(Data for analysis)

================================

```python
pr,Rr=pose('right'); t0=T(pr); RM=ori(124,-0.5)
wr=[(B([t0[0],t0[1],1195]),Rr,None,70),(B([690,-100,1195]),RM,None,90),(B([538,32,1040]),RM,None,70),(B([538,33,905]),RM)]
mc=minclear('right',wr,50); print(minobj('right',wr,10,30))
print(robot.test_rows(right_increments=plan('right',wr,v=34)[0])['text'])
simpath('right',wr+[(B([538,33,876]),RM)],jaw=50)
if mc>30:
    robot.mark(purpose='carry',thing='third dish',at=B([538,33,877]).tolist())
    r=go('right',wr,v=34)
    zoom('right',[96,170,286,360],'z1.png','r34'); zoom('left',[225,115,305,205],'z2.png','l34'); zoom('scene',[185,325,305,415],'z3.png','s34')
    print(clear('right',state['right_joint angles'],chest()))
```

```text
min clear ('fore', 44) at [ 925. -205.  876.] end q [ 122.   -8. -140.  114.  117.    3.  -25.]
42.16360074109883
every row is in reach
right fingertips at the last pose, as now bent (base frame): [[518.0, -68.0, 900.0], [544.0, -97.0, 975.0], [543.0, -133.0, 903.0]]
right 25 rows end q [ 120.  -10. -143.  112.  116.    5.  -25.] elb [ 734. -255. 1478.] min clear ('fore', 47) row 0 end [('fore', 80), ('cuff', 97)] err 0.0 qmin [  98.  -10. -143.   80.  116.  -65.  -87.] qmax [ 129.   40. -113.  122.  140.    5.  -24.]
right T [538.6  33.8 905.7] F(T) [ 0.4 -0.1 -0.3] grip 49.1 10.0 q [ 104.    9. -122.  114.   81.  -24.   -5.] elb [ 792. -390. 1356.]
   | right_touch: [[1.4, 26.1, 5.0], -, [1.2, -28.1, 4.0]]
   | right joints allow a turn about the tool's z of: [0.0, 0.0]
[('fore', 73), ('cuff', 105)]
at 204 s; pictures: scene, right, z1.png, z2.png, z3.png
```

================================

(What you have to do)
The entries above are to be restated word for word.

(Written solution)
```python
pr,Rr=pose('right'); t0=T(pr); RM=ori(124,-0.5)
wr=[(B([t0[0],t0[1],1195]),Rr,None,70),(B([690,-100,1195]),RM,None,90),(B([538,32,1040]),RM,None,70),(B([538,33,905]),RM)]
mc=minclear('right',wr,50); print(minobj('right',wr,10,30))
print(robot.test_rows(right_increments=plan('right',wr,v=34)[0])['text'])
simpath('right',wr+[(B([538,33,876]),RM)],jaw=50)
if mc>30:
    robot.mark(purpose='carry',thing='third dish',at=B([538,33,877]).tolist())
    r=go('right',wr,v=34)
    zoom('right',[96,170,286,360],'z1.png','r34'); zoom('left',[225,115,305,205],'z2.png','l34'); zoom('scene',[185,325,305,415],'z3.png','s34')
    print(clear('right',state['right_joint angles'],chest()))
```

```text
min clear ('fore', 44) at [ 925. -205.  876.] end q [ 122.   -8. -140.  114.  117.    3.  -25.]
42.16360074109883
every row is in reach
right fingertips at the last pose, as now bent (base frame): [[518.0, -68.0, 900.0], [544.0, -97.0, 975.0], [543.0, -133.0, 903.0]]
right 25 rows end q [ 120.  -10. -143.  112.  116.    5.  -25.] elb [ 734. -255. 1478.] min clear ('fore', 47) row 0 end [('fore', 80), ('cuff', 97)] err 0.0 qmin [  98.  -10. -143.   80.  116.  -65.  -87.] qmax [ 129.   40. -113.  122.  140.    5.  -24.]
right T [538.6  33.8 905.7] F(T) [ 0.4 -0.1 -0.3] grip 49.1 10.0 q [ 104.    9. -122.  114.   81.  -24.   -5.] elb [ 792. -390. 1356.]
   | right_touch: [[1.4, 26.1, 5.0], -, [1.2, -28.1, 4.0]]
   | right joints allow a turn about the tool's z of: [0.0, 0.0]
[('fore', 73), ('cuff', 105)]
at 204 s; pictures: scene, right, z1.png, z2.png, z3.png
```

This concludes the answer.